- Directed by: Abdulkadir Ahmed Said
- Written by: Abdulkadir Ahmed Said
- Produced by: Jubba Enterprises/Somali Film Agency
- Starring: Hasan Elmi Kori Sabrie
- Cinematography: Fuad Abdulaziz Mohamed
- Edited by: Roberto Missiroli
- Music by: Cali Ganey
- Release date: 1988;
- Running time: 23 minutes
- Country: Somalia
- Language: Somali

= Geedka nolosha =

Geedka nolosha (1988), or The Tree of Life, is a short film from Somali writer and director Abdulkadir Ahmed Said. In 1988, it won the Prize of the City of Torino in the Best Film - International Short Film Competition category at the Torino International Festival of Young Cinema.

==Plot==
A man leaves his home and walks through a village, past various animals, as well as people going about their daily tasks, and stops to greet some of them. Eventually he comes to a forest where he selects a tree and starts to chop it. The sound of the axe echoes through the surrounding area, startling villagers and animals.
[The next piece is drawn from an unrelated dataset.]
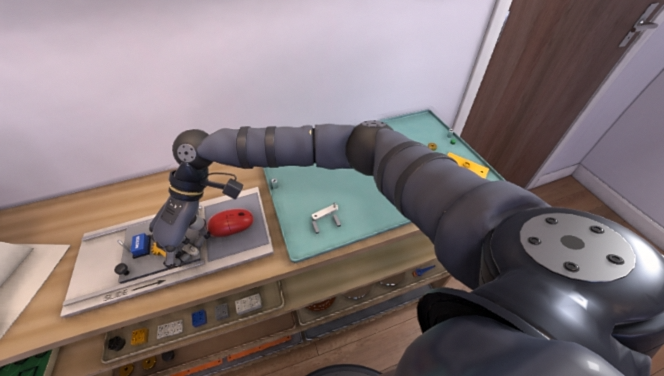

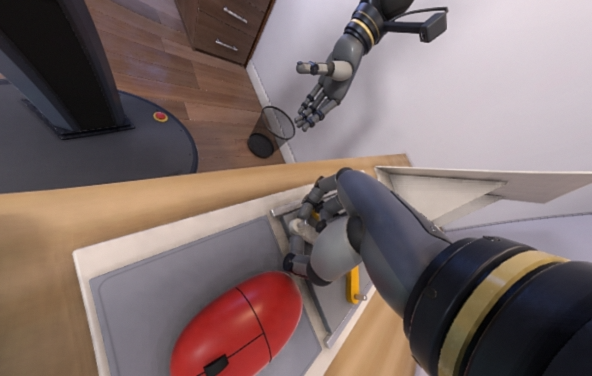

After great effort, he successfully fells the tree and the sound of it crashing is particularly upsetting to those around. A great wind rushes through the forest and the man wraps himself in his sheet to protect himself. When he removes the sheet, he finds himself alone in the middle of a desert that he does not recognize. As he runs up and down the dunes looking for an escape, the film is intercut with scenes of trees being cut through simple and mechanized forestry, as well as scenes of famine and death. After crying out in despair and rolling down a dune, he comes across a small plant growing in the sand. He surrounds it with his body and sheet to protect it.

==Other==
Geedka nolosha was shot on 16 mm film.